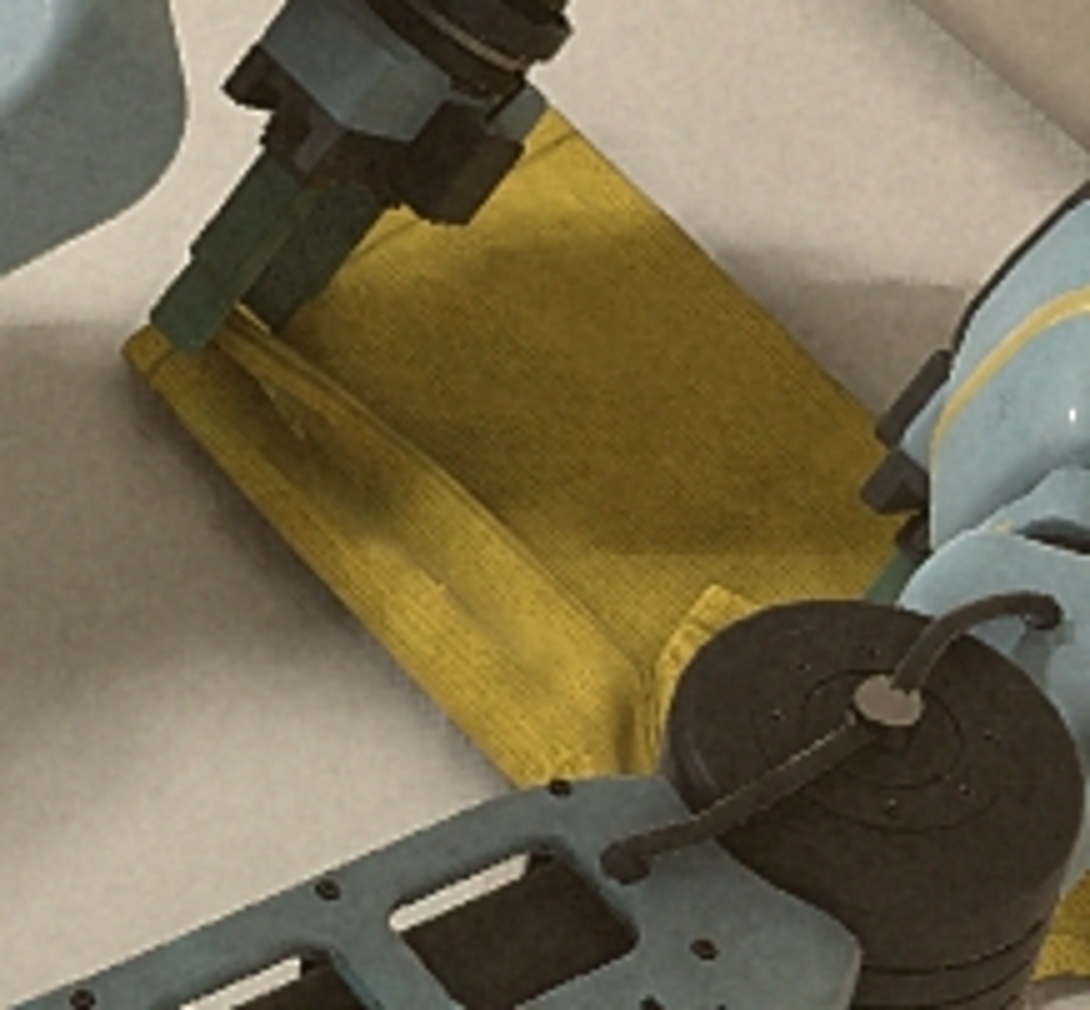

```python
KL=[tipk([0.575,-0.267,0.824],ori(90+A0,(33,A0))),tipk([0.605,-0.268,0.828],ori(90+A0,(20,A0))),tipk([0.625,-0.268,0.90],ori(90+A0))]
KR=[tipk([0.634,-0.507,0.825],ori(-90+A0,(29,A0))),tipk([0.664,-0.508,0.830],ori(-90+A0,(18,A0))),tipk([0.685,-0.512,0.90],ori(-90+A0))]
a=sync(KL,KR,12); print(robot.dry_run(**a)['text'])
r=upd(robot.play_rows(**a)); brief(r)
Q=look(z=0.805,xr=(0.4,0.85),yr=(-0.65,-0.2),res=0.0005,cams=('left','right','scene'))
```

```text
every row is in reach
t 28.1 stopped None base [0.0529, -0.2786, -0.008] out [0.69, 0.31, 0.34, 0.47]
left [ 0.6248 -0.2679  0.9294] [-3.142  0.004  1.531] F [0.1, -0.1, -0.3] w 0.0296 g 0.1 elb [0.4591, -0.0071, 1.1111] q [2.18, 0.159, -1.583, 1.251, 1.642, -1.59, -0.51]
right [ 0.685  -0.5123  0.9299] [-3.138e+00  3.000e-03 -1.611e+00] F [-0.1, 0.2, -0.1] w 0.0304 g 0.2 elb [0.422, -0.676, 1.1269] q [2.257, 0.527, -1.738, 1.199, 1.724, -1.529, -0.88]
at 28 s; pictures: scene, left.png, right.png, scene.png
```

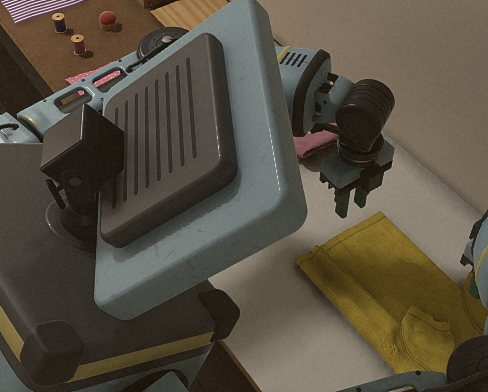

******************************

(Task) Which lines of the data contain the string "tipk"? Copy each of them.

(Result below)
KL=[tipk([0.575,-0.267,0.824],ori(90+A0,(33,A0))),tipk([0.605,-0.268,0.828],ori(90+A0,(20,A0))),tipk([0.625,-0.268,0.90],ori(90+A0))]
KR=[tipk([0.634,-0.507,0.825],ori(-90+A0,(29,A0))),tipk([0.664,-0.508,0.830],ori(-90+A0,(18,A0))),tipk([0.685,-0.512,0.90],ori(-90+A0))]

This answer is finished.